A土地は、もともと、私がマンションを建てるために購入したものですが、マンション建設の目途が立たなかったので、長年、放置していました。
最近になって、ようやくマンション建設の目途が立ったので、土壌調査をしたのですが、A土地の地中からフレコンバッグに入った廃棄物が発見され、A土地の土壌が汚染されていることが判明しました。
廃棄物を検査したところ、A土地を以前所有していた株式会社Y産業(以下、「Y社」という。)が、Y社の事業で生じた廃棄物をA土地の地中に埋めていたことが判明しました。
なお、A土地の売主に対して、契約不適合責任を追及しようとしたのですが、既に時効によって請求権が消滅しており、責任を追及することができません。

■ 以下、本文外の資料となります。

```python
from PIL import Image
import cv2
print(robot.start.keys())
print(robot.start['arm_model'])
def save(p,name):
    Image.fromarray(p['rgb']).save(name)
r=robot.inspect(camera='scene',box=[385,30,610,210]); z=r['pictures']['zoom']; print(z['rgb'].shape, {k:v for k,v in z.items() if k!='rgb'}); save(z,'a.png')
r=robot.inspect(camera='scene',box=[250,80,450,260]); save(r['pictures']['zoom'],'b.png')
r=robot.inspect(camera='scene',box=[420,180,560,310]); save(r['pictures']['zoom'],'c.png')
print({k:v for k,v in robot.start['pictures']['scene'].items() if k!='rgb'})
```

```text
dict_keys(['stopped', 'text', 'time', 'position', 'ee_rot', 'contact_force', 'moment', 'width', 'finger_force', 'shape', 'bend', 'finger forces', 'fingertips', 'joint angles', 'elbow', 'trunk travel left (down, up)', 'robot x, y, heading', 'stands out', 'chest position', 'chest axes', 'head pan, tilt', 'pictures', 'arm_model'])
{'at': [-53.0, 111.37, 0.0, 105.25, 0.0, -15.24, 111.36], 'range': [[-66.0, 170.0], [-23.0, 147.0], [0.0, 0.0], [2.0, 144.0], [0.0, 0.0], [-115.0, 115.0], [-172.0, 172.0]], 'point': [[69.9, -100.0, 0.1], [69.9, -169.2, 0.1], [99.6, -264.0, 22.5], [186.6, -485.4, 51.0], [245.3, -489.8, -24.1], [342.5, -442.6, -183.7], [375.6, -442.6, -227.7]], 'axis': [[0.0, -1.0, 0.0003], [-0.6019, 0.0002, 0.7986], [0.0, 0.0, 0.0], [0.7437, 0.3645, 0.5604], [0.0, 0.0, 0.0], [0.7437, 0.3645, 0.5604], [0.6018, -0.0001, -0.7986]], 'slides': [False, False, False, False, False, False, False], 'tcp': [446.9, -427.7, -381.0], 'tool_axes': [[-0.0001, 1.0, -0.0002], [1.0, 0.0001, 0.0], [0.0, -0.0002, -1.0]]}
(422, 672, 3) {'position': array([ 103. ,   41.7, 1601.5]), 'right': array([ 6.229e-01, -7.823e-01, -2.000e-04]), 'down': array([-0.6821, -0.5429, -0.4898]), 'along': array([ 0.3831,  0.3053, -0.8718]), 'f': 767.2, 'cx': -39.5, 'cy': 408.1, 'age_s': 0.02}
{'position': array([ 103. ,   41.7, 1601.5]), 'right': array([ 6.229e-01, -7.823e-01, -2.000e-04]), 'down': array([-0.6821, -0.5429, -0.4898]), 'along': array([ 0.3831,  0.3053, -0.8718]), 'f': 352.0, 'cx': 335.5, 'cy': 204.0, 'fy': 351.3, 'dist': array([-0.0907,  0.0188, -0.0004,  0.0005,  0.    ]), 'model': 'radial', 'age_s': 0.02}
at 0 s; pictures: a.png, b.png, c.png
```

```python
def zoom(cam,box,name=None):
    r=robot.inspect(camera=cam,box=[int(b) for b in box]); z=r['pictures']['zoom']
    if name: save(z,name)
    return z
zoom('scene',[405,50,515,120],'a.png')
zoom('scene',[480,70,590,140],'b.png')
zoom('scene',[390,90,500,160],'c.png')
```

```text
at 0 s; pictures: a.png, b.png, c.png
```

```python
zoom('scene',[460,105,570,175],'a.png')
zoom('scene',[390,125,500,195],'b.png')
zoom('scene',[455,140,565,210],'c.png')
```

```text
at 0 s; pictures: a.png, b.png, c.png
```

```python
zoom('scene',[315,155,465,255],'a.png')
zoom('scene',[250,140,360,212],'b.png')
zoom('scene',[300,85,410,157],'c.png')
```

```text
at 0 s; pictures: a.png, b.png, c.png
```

何か売主に対して責任追及する方法はありませんでしょうか?
【回答】契約不適合責任の他にも、土地の所有権に基づく妨害排除請求権によって、売主に対して、廃棄物の除去を請求することができます。しかし、廃棄物と土地との結合状態によっては、除去請求が認められないことがあります。
A土地の所有権に基づき、Y社が廃棄物によって甲土地の利用を妨害していると主張して、Y社に対して廃棄物の除去を請求するという方法が考えられます(このような権利を物権的請求権といいます。)。
もっとも、廃棄物と土地との結合状態によっては、土地と廃棄物が付合したと判断され、上記請求が認められないことがあります。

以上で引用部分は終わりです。